2.21.2007

Thoughts of Others

Why not Thoughts of Me, you ask? Because Me doesn't feel very thoughtful at the moment. Also because Me should be eating lunch and practicing. But if you want to read something thoughtful, check out Custardly's reflections on the virtue of tolerance and the Retired Superhero's perspective on suffering in stories.

And just for good measure . . . take a look at "Modern Culture and Christian Renewal", an essay by a Dominican priest republished in the most recent issue of Image. Written about 40 years ago, it sounds as thought it could have been written yesterday, and I'm tempted to quote about half the essay. I'll limit myself to 2--no, make that 3--of my favorite paragraphs.

Among other things, Father Vann offers insights into how the creation of art is an essential part of man's nature and of his role in caring for creation:

To [man's] ontological status as midpoint between the worlds of matter and of spirit there corresponds a mediating function: to incarnate—to give material expression to—spiritual reality and to spiritualize or humanize material reality. It is not only animals, it is nature as a whole that has to be domesticated. Ars perfecit naturam.
Working these transformations requires reflection, stillness, receptivity. The world today is shadowed by political fears and troubles and by economic anxieties and stresses that tend to blind us to the deeper psychological crises through which mankind is passing. And perhaps the greatest of those crises can be expressed by saying that generally speaking the human psyche is forgetting to contemplate. Man must be contemplative before he can hope with success to be active; he must receive and assimilate reality before attempting to give it out again. The artists, of course, know this, the poets and painters and sculptors and musicians: the beauty they create is a beauty they have first received.
Later, he gives a clear and cogent explanation of the deep theological problems with the way many Christians approach art. (Now that I think of it, some of this probably ties in with the Superhero's thoughts. But I'll leave the connection-making to y'all, since it's almost time for my next class.)

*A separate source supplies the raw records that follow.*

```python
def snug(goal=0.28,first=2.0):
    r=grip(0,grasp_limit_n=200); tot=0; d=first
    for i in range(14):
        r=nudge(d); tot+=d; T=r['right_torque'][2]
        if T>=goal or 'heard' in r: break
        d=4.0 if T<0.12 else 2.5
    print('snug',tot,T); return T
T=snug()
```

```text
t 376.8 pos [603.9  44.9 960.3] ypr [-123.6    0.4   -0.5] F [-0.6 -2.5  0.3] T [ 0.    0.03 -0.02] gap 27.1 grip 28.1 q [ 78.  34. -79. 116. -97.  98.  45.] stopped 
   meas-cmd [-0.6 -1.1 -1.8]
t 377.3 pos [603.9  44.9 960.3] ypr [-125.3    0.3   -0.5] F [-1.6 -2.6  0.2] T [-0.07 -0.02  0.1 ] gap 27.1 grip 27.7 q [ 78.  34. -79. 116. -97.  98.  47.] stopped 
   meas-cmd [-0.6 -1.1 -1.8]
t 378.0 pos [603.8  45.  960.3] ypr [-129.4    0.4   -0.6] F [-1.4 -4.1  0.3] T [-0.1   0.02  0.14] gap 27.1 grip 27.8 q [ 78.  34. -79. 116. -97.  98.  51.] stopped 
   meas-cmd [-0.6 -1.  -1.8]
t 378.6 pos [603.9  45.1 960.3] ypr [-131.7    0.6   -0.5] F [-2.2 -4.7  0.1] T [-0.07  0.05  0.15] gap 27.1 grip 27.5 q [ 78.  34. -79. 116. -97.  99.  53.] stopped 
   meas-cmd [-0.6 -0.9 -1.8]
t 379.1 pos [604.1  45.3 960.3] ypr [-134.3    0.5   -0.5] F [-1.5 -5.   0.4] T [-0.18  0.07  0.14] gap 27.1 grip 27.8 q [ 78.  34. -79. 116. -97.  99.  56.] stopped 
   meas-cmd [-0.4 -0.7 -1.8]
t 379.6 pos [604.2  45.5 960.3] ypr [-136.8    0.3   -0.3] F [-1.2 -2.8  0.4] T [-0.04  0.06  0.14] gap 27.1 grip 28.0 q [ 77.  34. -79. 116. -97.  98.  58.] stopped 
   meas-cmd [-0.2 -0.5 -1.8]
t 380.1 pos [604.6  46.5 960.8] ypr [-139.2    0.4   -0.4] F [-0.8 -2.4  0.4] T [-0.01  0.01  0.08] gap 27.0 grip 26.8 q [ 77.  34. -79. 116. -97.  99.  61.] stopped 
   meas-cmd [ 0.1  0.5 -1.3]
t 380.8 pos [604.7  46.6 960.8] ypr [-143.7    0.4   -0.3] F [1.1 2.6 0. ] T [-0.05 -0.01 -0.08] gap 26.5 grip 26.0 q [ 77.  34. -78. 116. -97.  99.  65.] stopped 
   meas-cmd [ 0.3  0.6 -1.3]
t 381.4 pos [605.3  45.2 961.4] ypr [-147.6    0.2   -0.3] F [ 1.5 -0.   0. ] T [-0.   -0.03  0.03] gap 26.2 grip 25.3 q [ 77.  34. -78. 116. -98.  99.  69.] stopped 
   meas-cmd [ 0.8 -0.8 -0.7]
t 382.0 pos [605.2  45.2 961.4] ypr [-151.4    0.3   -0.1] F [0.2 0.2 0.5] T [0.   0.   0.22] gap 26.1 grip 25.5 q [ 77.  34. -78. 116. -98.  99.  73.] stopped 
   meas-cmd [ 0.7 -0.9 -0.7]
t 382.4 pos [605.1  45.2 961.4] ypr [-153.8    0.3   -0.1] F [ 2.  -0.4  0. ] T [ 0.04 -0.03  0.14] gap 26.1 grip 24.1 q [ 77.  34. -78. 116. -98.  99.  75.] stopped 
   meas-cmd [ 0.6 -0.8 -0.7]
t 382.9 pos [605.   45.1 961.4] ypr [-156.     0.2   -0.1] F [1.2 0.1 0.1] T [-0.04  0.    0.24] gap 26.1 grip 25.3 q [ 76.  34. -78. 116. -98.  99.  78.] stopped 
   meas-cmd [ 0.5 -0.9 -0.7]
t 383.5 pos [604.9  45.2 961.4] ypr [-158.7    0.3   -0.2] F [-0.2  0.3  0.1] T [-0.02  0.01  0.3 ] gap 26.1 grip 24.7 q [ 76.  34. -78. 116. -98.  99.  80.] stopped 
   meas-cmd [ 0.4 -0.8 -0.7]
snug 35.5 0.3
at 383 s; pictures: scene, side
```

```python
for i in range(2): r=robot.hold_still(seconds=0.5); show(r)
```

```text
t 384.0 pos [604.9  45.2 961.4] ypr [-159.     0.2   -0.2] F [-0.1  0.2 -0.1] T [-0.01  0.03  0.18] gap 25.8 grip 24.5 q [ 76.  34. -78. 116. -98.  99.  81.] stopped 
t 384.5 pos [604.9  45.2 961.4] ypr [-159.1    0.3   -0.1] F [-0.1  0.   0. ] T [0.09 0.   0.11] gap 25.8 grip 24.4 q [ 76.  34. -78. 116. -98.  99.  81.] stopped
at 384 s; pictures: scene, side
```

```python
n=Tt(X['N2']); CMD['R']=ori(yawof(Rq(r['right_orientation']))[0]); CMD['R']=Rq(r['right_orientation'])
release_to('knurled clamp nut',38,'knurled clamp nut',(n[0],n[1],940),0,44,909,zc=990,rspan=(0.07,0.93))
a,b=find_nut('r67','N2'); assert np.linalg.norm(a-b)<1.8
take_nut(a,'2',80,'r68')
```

Again and again a great book or film or painting will be denounced as immoral while the mawkish, the moronic, the aesthetically meretricious will be extolled because its message is regarded as edifying or at least safe. In the end those who are docile to this sort of guidance acquire an affinity not with what is good and real but what is bad and false, not with genuineness and integrity but with the debased and ignoble. And the element of falsity in particular needs to be stressed . . . the sentimentalized picture of religion in general is a distortion and falsification of the very stuff of religion. Grace builds on and in nature; it is no service to religion, and no part of prudence, to turn potentially mature human beings into morons, and we cannot claim to serve and worship truth if we acquiesce in or encourage the distortion or falsification of truth.

1 Comments:

Blogger The Wileyman said...

You just wrote "clear and cogent." I am appalled.